HDG also gives prospects a parting gift, often a dessert from the menu, to help them remember their experience at home as they are deciding whether to move in. 

Merz Photography for WTWH Media

“Being in constant communication and being present for your residents is really important, and the goal would be to provide great food, great service, and build those relationships,” Stevenson added. “That’s absolutely the key.”

Marketing menus to drive marketing, remain competitive

Senior living operators have had to improve menus and pay more attention to detail in the dining room. That’s because new residents moving into communities nationwide demand more choices, healthier options and more flexibility in dining.

Experience Senior Living markets Reserve Collection of luxury communities with all-organic menus, Sever said.

“Organic, 10 to 15 years ago, was a buzzword. And now, it’s what people are used to,” Sever said. “It’s an expectation of what the next 10 to 15 years looks like.”

Having staff who are well-versed in various aspects of a community’s operations makes them more knowledgeable and helps the community stand out to potential prospects. For example, HDG department leaders go over five main points when interacting with prospects, Stevenson said.

Stevenson added that operators must make lasting impressions with customers through dining and coordination among other departments, which improves the tour process overall.

“Being transparent with families is important, and we let them make the decision,” Stevenson said. “So you know that those first impression pieces are very, very important.”

As they do so, operators must be “realistic” with residents about what a community can offer, Sever said.

“We continue to be realistic about what we’re capable of doing,” Sever said. “Food is not only a social event, it’s ambiance, it’s an experience, and if everyone is not on the same page, it’s a missed message.”

To improve the message sent by frontline teams to prospects, Parton said Mather wants corporate leaders that oversee wellness initiatives connected to those leaders and frontline teams. That creates better communication and a more cohesive marketing message.

“It breaks down the walls, and it’s easy to get stuck in our restaurants or stuck in our programming,” Parton said. “But if you see leaders working with each other, the frontline staff follow it.” 

Culinary teams at Mather also have access to specialized photography equipment, such as light boxes, to take high-quality photos of dishes.Doing so helps highlight on social media what the restaurant staff are cooking up, Parton added.

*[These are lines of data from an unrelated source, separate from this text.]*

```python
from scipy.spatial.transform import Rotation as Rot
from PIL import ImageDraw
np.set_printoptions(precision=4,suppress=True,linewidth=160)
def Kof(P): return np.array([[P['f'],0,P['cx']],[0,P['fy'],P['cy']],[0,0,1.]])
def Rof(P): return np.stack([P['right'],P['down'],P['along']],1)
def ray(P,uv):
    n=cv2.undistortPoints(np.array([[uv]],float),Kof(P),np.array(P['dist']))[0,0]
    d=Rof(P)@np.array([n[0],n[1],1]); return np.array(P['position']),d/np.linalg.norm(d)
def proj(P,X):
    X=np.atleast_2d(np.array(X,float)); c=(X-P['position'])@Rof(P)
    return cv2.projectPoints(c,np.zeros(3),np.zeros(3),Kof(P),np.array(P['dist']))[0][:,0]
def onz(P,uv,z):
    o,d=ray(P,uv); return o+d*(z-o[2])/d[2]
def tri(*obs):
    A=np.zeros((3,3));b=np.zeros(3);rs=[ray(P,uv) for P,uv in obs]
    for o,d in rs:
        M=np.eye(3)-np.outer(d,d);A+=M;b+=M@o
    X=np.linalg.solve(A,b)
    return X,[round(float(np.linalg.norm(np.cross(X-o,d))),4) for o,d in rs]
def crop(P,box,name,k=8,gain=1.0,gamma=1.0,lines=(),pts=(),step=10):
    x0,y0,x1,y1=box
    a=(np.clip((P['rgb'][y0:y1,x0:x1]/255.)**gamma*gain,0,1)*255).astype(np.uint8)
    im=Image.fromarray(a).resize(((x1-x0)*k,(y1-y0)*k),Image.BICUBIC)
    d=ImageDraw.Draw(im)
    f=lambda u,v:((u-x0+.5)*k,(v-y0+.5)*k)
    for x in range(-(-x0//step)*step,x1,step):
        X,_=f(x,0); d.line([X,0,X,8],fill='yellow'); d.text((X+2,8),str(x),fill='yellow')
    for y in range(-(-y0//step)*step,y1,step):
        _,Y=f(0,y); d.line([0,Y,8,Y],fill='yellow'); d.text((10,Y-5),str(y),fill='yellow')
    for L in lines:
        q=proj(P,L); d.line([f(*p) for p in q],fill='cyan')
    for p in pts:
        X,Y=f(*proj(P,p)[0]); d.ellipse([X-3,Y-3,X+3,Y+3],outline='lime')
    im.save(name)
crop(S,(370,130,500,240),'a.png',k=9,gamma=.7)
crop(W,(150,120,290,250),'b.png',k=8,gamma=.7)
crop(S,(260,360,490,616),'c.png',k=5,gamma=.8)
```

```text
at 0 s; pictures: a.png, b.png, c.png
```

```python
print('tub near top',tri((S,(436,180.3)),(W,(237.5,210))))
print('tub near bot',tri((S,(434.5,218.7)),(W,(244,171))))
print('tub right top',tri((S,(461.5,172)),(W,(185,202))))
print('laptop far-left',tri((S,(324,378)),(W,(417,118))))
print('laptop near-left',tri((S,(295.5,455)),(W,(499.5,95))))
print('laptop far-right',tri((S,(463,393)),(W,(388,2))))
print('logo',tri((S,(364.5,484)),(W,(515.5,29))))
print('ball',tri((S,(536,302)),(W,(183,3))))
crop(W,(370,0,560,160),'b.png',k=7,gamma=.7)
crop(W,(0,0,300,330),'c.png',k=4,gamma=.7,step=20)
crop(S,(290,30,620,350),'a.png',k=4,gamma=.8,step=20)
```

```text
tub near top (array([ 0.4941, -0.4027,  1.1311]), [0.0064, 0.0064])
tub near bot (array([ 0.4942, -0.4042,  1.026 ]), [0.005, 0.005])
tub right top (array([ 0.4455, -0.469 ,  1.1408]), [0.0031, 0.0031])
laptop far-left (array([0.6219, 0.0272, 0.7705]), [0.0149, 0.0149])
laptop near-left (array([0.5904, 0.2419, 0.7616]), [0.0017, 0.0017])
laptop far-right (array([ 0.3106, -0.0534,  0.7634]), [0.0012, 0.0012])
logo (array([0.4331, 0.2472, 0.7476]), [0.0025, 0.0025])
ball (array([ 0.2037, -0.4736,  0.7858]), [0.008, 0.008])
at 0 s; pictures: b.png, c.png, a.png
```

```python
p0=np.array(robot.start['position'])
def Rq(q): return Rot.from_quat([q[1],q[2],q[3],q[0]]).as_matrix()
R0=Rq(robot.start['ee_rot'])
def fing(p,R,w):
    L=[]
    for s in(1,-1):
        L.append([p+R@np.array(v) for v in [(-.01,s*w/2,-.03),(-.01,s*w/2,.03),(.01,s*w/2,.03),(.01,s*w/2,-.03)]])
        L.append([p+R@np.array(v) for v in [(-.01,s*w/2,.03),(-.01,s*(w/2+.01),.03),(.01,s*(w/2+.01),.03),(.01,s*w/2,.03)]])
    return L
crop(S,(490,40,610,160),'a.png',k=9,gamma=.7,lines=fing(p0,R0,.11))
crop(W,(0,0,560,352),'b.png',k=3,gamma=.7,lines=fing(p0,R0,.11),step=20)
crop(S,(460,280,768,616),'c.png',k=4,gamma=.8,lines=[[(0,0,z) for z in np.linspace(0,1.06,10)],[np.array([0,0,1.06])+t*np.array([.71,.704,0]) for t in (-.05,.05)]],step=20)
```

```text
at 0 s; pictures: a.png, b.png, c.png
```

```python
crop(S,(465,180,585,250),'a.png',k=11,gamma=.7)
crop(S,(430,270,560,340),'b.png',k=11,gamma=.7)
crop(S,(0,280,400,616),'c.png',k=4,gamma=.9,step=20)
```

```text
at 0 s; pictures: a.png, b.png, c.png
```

“We have to change those perceptions of what’s going on, and we do that in many different ways,” he said.

Some of the strongest marketing a community can do is through marketing its culinary program in cooking competitions, at least in the case for HDG. Stevenson shared an example of how an executive chef from a Denver, Colorado community won a cooking competition.

“I’m constantly trying to get myself and my people out there in the public eye to show them that this isn’t senior living of the 1980s anymore,” Stevenson added. “This is a new generation, and we have the talent, and we have to showcase that.”